Morfina es un libro único porque muestra a un médico desde adentro. Sospecho que todos hemos tenido en la vida una buena ración de esa omnipotencia que es la coraza externa favorita de los médicos. Ver a uno desde adentro, en cambio, y más aún a la manera rusa, es una experiencia, porque nadie muestra mejor las cosas desde adentro que los escritores rusos. Luego de ese año de dispensario en Smolensk, Bulgakov fue reclutado como médico en el ejército. Escribió el primero de sus cuentos en un tren militar y al llegar a la siguiente estación lo envió a la revista del sindicato ferroviario, que se lo publicó. Recibió permiso para volver a Moscú, inició su carrera literaria, se puso muy pronto a Stalin en contra, que jugó con él como con una marioneta: se le concedió magnánimamente trabajar en el Teatro de las Artes de Moscú pero como tramoyista, se le ordenó escribir una obra sobre la infancia de Stalin pero se la devolvían una y otra vez para corregir, con los más peregrinos pretextos.

Bulgakov se puso a escribir una novela que contaba la historia de un dramaturgo sometido a ese ridículo calvario, en un mundo que se había vuelto loco.
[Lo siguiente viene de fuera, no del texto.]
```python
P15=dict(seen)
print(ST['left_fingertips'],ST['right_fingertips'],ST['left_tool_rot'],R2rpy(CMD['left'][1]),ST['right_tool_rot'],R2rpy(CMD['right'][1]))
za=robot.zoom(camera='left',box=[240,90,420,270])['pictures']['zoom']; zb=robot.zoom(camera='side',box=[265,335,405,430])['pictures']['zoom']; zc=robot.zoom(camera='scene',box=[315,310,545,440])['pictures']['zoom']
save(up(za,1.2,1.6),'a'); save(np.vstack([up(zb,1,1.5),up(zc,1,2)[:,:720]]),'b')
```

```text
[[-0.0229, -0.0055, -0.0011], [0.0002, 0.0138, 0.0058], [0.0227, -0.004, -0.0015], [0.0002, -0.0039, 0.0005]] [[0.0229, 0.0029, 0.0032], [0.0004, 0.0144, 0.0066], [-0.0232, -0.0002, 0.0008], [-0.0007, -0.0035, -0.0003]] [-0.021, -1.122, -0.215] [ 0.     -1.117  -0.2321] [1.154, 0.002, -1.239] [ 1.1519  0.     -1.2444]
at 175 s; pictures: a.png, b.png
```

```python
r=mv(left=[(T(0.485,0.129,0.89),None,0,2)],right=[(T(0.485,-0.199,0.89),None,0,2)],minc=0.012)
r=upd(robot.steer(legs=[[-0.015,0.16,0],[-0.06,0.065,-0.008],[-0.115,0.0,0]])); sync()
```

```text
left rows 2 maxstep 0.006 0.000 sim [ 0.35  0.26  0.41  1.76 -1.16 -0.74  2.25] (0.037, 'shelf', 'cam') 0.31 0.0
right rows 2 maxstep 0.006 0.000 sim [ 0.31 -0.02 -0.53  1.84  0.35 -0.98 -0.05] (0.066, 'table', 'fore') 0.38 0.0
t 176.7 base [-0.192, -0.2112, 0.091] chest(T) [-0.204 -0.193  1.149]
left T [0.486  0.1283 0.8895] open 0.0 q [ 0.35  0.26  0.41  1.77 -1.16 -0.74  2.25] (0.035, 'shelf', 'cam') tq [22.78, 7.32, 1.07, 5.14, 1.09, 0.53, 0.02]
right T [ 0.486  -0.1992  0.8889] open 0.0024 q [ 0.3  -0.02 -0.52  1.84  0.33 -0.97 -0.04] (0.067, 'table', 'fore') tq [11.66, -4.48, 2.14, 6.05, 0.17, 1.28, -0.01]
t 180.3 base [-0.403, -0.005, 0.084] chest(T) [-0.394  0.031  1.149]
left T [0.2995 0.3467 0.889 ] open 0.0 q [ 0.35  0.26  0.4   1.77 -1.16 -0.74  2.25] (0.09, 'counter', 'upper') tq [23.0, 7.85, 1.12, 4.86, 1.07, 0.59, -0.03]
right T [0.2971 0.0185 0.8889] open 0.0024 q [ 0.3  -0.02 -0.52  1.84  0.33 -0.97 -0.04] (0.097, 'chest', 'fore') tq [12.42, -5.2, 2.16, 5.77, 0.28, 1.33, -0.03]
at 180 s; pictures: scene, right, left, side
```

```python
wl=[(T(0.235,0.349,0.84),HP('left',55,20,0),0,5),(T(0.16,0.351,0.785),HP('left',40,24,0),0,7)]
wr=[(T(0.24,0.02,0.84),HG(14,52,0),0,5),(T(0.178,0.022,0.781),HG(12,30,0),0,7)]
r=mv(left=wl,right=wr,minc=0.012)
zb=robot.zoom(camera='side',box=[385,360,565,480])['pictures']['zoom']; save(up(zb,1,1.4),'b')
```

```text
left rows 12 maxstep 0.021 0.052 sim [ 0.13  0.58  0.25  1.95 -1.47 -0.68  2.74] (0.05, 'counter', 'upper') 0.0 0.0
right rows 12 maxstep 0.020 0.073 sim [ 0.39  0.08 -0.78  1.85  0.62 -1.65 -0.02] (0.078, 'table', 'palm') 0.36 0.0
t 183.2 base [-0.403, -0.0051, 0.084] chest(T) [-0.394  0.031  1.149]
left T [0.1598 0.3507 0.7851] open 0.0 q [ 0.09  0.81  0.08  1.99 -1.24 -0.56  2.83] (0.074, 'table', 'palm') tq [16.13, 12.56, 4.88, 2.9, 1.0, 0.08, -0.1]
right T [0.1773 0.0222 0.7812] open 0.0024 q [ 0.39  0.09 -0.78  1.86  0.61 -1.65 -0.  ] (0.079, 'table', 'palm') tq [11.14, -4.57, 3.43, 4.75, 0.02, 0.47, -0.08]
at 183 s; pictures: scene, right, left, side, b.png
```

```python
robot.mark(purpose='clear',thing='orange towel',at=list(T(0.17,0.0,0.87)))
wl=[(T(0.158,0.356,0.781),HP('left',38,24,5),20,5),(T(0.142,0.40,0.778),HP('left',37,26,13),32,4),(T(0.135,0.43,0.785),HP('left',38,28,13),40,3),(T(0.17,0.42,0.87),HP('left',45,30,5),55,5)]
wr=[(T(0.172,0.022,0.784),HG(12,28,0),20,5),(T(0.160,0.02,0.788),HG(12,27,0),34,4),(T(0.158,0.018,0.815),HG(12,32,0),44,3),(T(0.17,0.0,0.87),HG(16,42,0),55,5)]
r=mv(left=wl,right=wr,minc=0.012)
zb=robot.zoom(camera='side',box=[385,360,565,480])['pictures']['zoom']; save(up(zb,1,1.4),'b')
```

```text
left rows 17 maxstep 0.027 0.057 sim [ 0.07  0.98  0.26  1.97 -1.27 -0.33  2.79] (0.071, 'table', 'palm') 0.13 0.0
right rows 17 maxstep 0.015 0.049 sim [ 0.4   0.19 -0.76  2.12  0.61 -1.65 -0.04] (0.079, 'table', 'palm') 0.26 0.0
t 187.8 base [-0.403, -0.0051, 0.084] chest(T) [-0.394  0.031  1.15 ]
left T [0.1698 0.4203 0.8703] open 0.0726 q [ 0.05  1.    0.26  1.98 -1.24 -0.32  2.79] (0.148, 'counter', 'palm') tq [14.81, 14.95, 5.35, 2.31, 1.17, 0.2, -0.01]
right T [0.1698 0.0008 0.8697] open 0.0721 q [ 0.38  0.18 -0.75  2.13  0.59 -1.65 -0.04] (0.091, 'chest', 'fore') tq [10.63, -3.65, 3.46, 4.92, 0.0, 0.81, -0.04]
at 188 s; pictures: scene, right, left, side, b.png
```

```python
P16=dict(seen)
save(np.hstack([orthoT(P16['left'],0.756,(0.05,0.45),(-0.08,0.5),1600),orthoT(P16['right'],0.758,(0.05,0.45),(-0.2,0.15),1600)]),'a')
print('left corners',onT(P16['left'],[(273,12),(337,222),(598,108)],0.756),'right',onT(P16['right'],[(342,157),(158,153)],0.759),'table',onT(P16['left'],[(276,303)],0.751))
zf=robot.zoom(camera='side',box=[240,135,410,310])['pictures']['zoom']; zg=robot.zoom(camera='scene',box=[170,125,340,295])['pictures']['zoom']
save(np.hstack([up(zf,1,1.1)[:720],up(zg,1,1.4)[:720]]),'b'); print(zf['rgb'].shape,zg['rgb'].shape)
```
Se fue quedando ciego, así que le dictaba a su mujer. Quería titularla Notas de un hombre muerto. Quedó inconclusa a su muerte, en 1940, como casi todo lo demás que escribió durante años para el cajón (incluyendo El maestro y Margarita). De lo poco que dio por terminado, sólo lo satisfacían esos cuentos de médico que, al publicarlos, en 1926, había ordenado de tal manera que el último cuento (el que da título al libro) era el diario de un médico de un dispensario remoto, encontrado a su muerte, donde cuenta su adicción a la morfina en escalofriante progresión (“Cuatro inyecciones al día no es algo tan terrible”, “Tengo sueños dobles, son de cristal”, “Esto no es un diario, es una historia clínica”, “Estoy degenerado aunque todavía pueda tratar pacientes”, “El enfermero ha querido auscultarme, le juré que me tomaría un permiso para rescatarme”, “No necesito ayuda, no necesito ayuda de nadie, el tiempo me curará”), pero parece estar anticipando lo que sería sobrevivir día a día en la asfixiante Unión Soviética stalinista. Bulgakov se había hecho adicto a la morfina luego de contagiarse difteria de un paciente en Smolensk. Logró dejarla, con ayuda de su esposa, inyectándose cada día menos hasta librarse para siempre del vicio, algunos dicen en 1919, otros en 1922.